Perbaikan Jalan Terus Berlanjut

Henggar menjelaskan, pada tahun 2025 pemerintah telah melakukan penanganan ruas jalan Singget-Doplang-Cepu sepanjang 2,611 kilometer yang melintasi wilayah Desa Petak, Desa Dinding, dan Desa Betekan dengan anggaran mencapai Rp19,92 miliar.

Baca juga :  Fatayat NU Jateng Dorong Korban Kekerasan Berani Speak Up, Ahmad Luthfi Tekankan Pentingnya Menjaga Pesantren Bersama

Secara keseluruhan, panjang jalan provinsi di Kabupaten Blora mencapai 101,5 kilometer. Dalam kurun waktu 2025 hingga 2026, total anggaran yang dialokasikan Pemprov Jawa Tengah untuk perbaikan jalan di wilayah tersebut mencapai Rp45,86 miliar.

Selain menggunakan dana APBD Provinsi Jawa Tengah, pemerintah juga mengupayakan dukungan anggaran dari pemerintah pusat melalui program Instruksi Presiden Jalan Daerah (IJD).

Henggar menyebut terdapat tiga ruas jalan di Kabupaten Blora yang diusulkan masuk dalam program tersebut guna mempercepat penanganan infrastruktur.

“Dan ini telah kita usulkan ke Inpres Jalan Daerah. Jadi masuk ke IJD, mudah-mudahan semuanya dapat terlaksana dengan baik,” katanya.

Berdasarkan data Pemprov Jawa Tengah, pada tahun 2026 telah diajukan dukungan pendanaan sebesar Rp46,6 miliar kepada Kementerian Pekerjaan Umum melalui program IJD untuk percepatan penanganan ruas Singget-Doplang-Cepu.

Gubernur Minta Respons Cepat Keluhan Masyarakat

Gubernur Jawa Tengah Ahmad Luthfi meminta seluruh jajaran pemerintah daerah untuk cepat merespons berbagai keluhan masyarakat, terutama yang berkaitan dengan kondisi infrastruktur jalan.

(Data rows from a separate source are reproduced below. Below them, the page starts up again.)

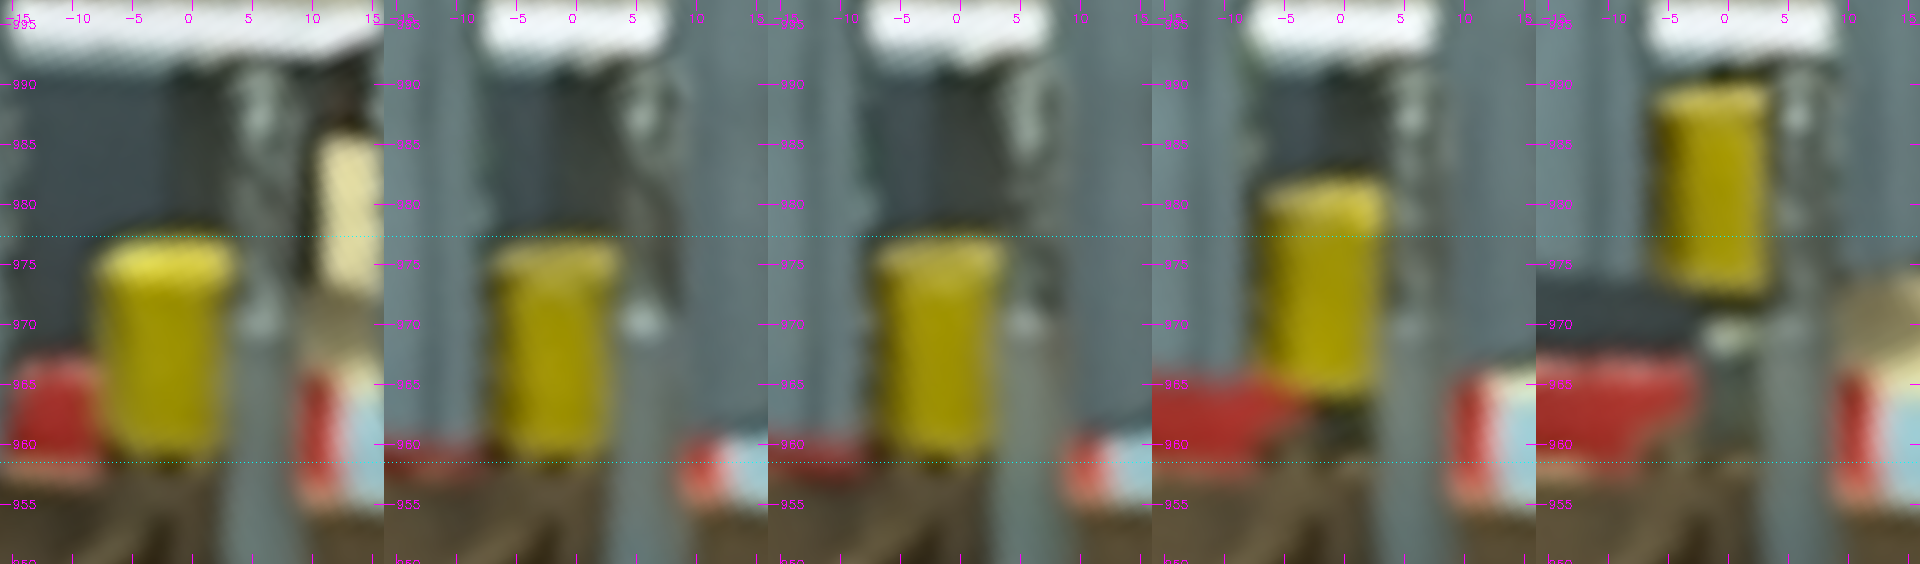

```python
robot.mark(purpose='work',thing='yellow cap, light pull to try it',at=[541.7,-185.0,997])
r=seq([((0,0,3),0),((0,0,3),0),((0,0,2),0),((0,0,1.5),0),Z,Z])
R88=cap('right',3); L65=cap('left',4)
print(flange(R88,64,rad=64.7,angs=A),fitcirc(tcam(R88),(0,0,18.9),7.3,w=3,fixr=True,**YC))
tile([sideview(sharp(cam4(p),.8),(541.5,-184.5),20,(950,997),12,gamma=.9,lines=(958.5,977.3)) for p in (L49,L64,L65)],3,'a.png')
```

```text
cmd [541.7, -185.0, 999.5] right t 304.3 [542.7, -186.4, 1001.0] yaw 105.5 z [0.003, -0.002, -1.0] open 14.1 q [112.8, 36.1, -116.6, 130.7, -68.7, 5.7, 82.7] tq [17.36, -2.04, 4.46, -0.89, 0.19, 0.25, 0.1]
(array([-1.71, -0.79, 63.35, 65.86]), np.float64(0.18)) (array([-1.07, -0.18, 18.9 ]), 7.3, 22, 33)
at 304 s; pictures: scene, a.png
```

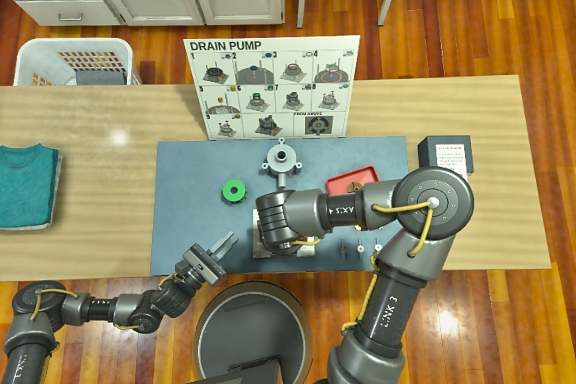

Menurutnya, berbagai masukan yang disampaikan masyarakat, termasuk melalui media sosial, harus menjadi perhatian serius pemerintah agar pelayanan publik semakin baik.

Baca juga :  Residivis Curanmor Bobol Rumah Lewat Atap, Berhasil Dibekuk Tim URC Polres Grobogan

“Kita lihat masalah sosial ini secara komprehensif. Tidak boleh kaku, harus luwes, dan tahu lapangan. Kalau tidak, maka benturannya kepentingan publik,” tegas Luthfi.

Ia juga mengingatkan agar proses perbaikan jalan dilakukan secara profesional dan tidak hanya bersifat sementara.

“Jangan asal-asalan. Harus dikerjakan secara profesional,” katanya.

Luthfi menegaskan bahwa jalan dengan tingkat kerusakan berat harus menjadi prioritas utama penanganan agar tidak membahayakan pengguna jalan maupun menghambat aktivitas masyarakat.

“Balai dan dinas harus memperhatikan ini. Begitu ada jalan berlubang dan sudah rusak berat, maka harus menjadi skala prioritas penanganannya,” lanjutnya.

Selain mengoptimalkan anggaran daerah, Pemprov Jawa Tengah juga terus mengawal usulan bantuan pendanaan dari pemerintah pusat agar pembangunan infrastruktur di berbagai daerah dapat berjalan lebih cepat dan merata.

Pemerintah Provinsi Jawa Tengah juga menyampaikan apresiasi kepada masyarakat yang aktif memberikan kritik dan masukan konstruktif sebagai bagian dari kolaborasi dalam meningkatkan kualitas pelayanan publik.